Каждая его роль сконструирована из нескольких деталей, которые Жаков обыгрывает с неистощимым мастерством. Немецкий радист в "Семеро смелых" -- это трубочка, ватник, мужественная небритость. Три компонента, -- и готов образ молчаливого, упорного, много пережившего героя. Доцент Воробьев в "Депутате Балтики", где Жакову удалось достойно сыграть в дуэте с неподражаемым Николаем Черкасовым, -- это пенсне, мягкая "интеллигентская" шляпа и зонтик. Получается настоящий человек в футляре, глухой к музыке революции. Меньшевик в "Великом гражданине" -- это карикатура на Троцкого: рыбьи глаза за толстыми стеклами очков, неопрятная "козлиная" бородка, жилетка, за проймы которой так любили засовывать пальцы революционные ораторы.

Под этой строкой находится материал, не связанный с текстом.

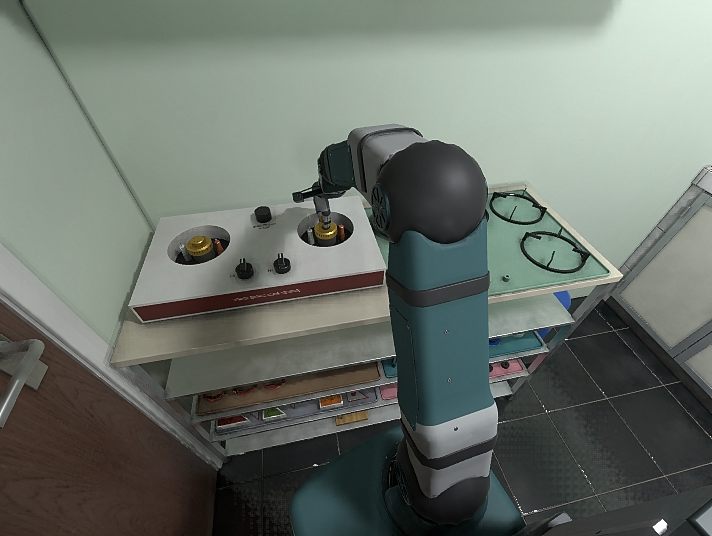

Даже лучшая и самая сложная его роль - Федор Таланов из "Нашествия" -- легко раскладывается на элементы. Это опять-таки небритость: только на этот раз она говорит не о дальних экспедициях героя а о том, что он только что вышел из лагеря. Это кашель: зритель догадывается, что на зоне Федору Таланову пришлось несладко. И это запавшие, горящие, неумолимые глаза. Авторы фильма побоялись уточнить, за что именно мотал срок з\к Таланов в конце 30-х. Но Жаков сумел сыграть обиду и ненависть своего героя без единого слова. Его глаза говорили о сталинских репрессиях куда откровеннее, чем осторожный текст Леонида Леонова.

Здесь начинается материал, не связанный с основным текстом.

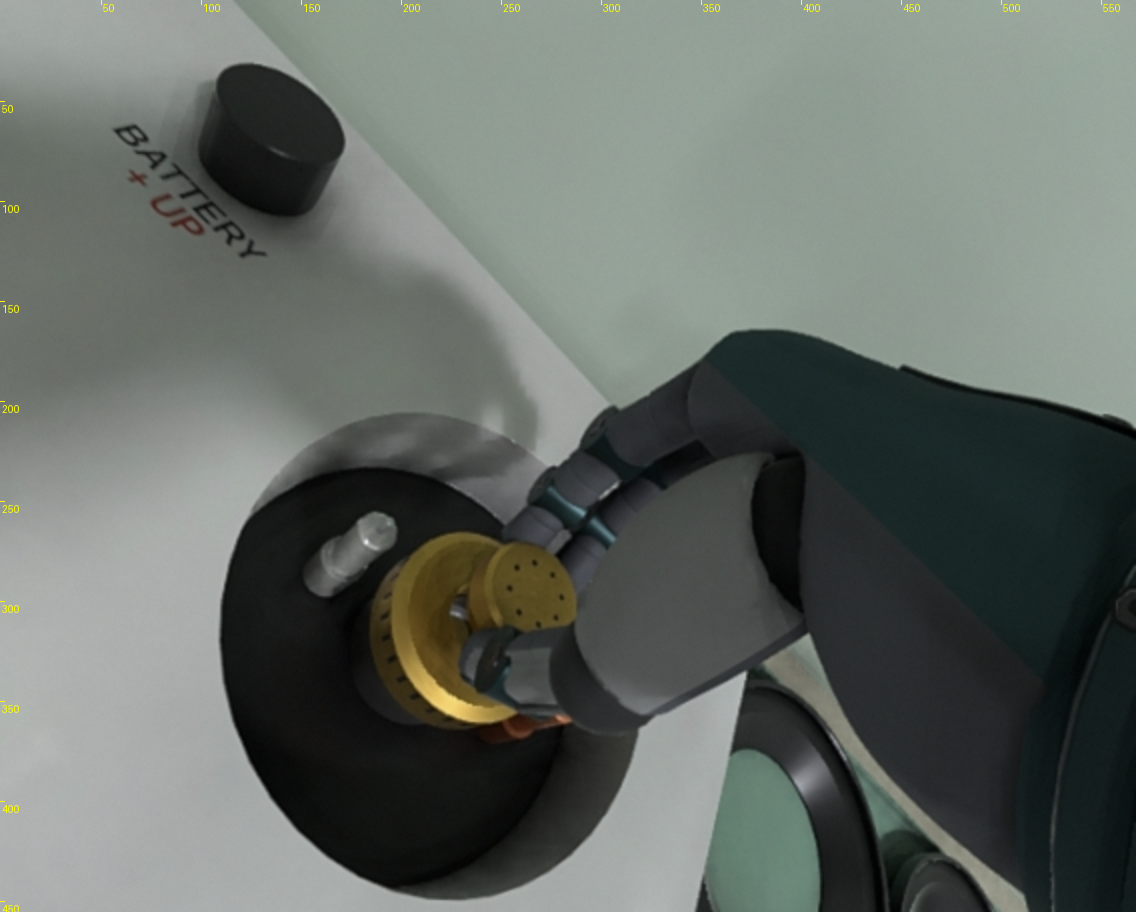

Роль Федора Таланова - бывшего заключенного, жертвующего жизнью на войне ради своей, такой жестокой страны - стала высшим достижением Олега Жакова. Свою роль здесь сыграла и относительная "оттепель" 40-х: во время войны стало можно говорить о многом. Но сразу после победы гайки закрутили с новой силой, и во вновь оледеневшей стране Жаков себя не нашел. Вернулся он к зрителю только в конце 60-х-70-е. Снялся в шпионском хите "Ошибка резидента", принял от старого друга Сергея Герасимова своеобразный подарок - роль ученого-байкаловеда в фильме "На озере", мудреца и отшельника, словно списанную с него самого. Но громких успехов, сравнимых с его легендарными ролями 30-40-х, у Жакова не было.

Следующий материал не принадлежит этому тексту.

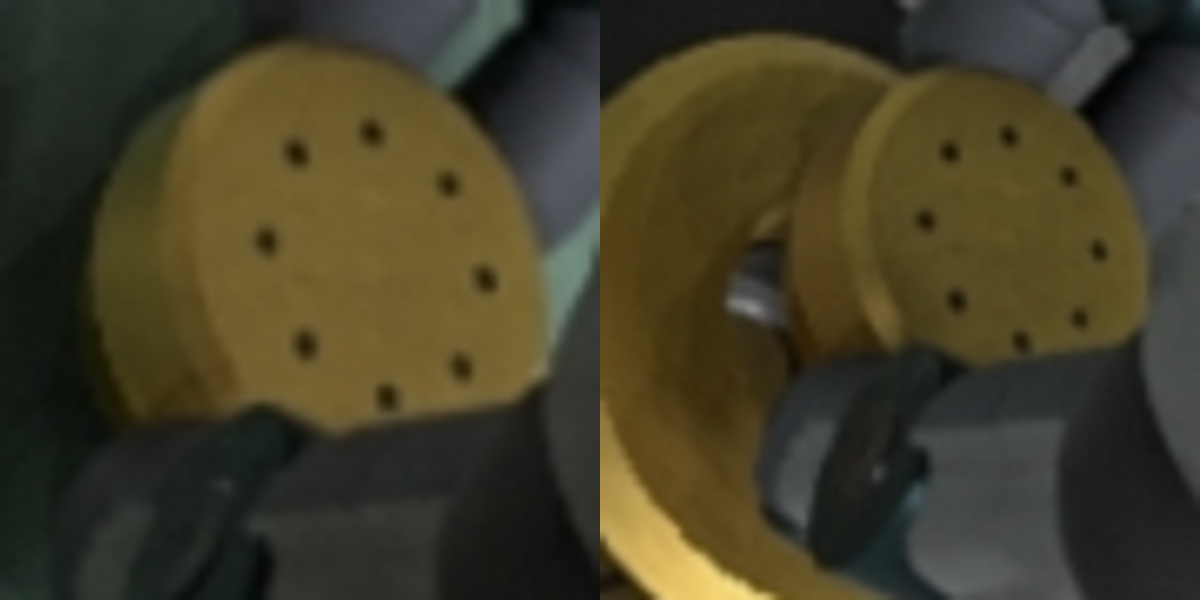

Зато у него было многое другое. В отличие от большинства профессиональных лицедеев, он не любил тусовки и не клянчил награды и "рольки". Всю жизнь он считал себя сначала охотником и рыбаком, а потом уже актером. Целые месяцы он проводил в лесу, на озерах, в одиночестве или в тесной компании таких же профессионалов - егерей, рыбаков. Единственный раз ему удалось выразить эту страсть к природе в фильме "Белый клык". Жаков по сути и был таким джек-лондоновским героем - замкнутым, хмурым, смелым.

Он никогда и никого не пускал в свою личную жизнь. Известно только, что у него был дом в Пятигорске, где он жил с женой, двумя своими и двумя приемными детьми, а также многочисленными зверями и птицами, дикими и домашними. В это окружении он и коротал свою жизнь, оставаясь для современников такой же загадкой, какой были и его герои.